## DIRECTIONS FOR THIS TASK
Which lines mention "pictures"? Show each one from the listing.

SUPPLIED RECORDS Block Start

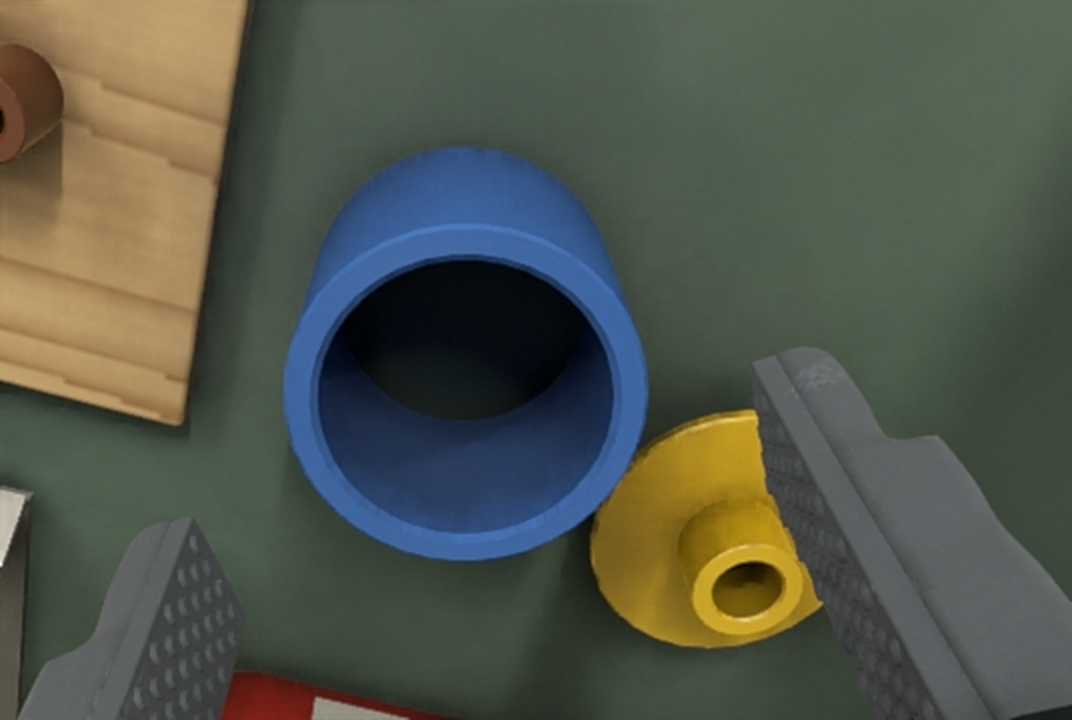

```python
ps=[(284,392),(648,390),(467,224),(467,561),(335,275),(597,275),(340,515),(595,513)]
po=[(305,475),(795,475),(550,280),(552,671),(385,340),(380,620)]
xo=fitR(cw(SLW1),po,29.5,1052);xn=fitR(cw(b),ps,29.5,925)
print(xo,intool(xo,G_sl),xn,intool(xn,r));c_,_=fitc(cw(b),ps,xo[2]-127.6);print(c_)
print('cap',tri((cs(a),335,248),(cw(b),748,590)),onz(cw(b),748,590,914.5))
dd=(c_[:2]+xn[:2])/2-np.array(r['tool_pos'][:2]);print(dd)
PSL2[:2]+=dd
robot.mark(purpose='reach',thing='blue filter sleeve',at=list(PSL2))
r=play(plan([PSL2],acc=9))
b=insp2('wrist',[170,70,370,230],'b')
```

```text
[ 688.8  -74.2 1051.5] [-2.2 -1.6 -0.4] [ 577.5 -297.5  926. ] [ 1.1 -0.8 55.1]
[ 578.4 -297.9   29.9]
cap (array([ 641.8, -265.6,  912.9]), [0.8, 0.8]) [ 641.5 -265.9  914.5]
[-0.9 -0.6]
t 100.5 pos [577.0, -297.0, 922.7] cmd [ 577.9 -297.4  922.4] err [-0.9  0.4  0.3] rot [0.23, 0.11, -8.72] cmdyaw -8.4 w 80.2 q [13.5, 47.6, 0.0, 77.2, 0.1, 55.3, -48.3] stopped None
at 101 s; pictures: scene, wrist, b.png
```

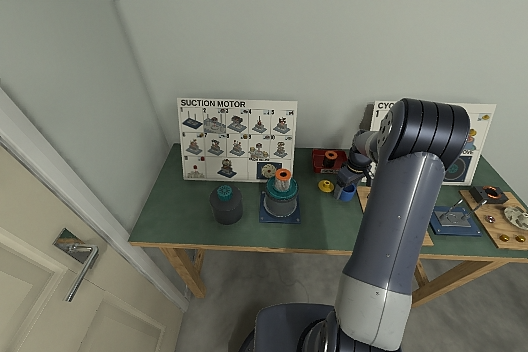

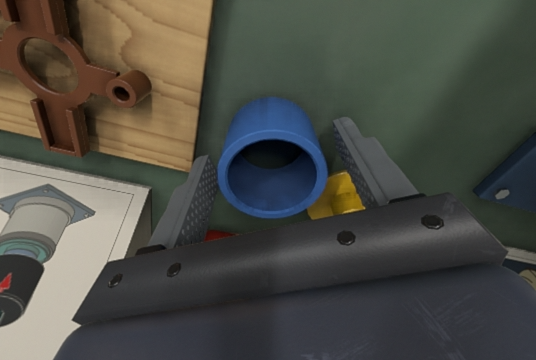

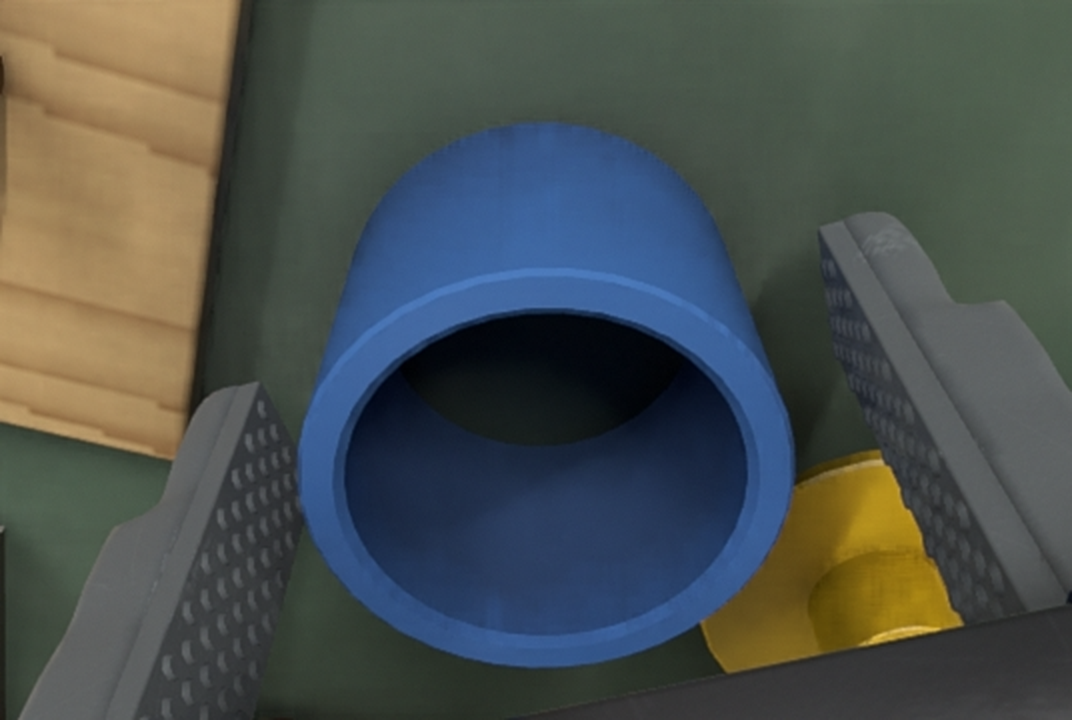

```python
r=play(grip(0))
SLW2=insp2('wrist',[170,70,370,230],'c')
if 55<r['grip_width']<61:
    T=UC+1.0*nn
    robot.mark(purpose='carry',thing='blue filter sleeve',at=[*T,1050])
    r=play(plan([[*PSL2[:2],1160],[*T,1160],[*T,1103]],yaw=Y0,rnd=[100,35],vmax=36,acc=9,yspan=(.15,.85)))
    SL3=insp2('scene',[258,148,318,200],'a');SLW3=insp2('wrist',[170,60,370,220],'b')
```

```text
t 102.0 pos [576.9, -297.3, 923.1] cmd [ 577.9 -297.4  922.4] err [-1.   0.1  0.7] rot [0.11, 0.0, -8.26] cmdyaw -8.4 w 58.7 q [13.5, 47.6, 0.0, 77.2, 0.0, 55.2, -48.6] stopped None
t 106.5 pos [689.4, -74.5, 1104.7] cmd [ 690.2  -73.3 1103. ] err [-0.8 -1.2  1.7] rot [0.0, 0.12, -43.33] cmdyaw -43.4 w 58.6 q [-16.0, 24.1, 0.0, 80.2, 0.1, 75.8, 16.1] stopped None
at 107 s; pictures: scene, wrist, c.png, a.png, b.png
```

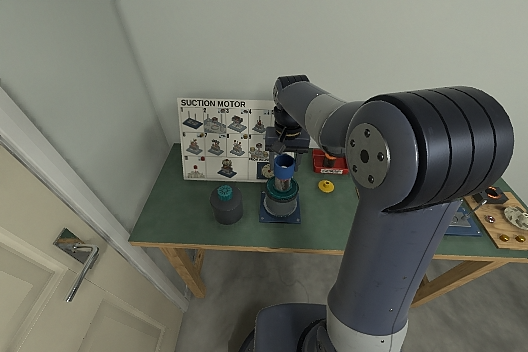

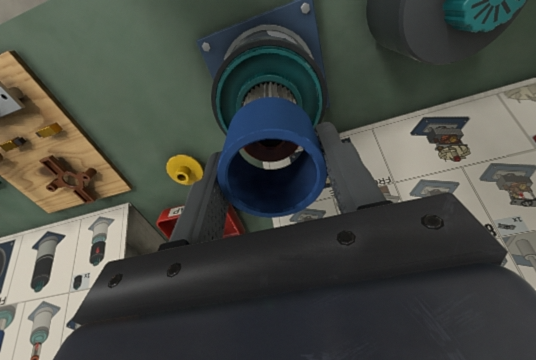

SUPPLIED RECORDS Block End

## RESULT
at 101 s; pictures: scene, wrist, b.png
at 107 s; pictures: scene, wrist, c.png, a.png, b.png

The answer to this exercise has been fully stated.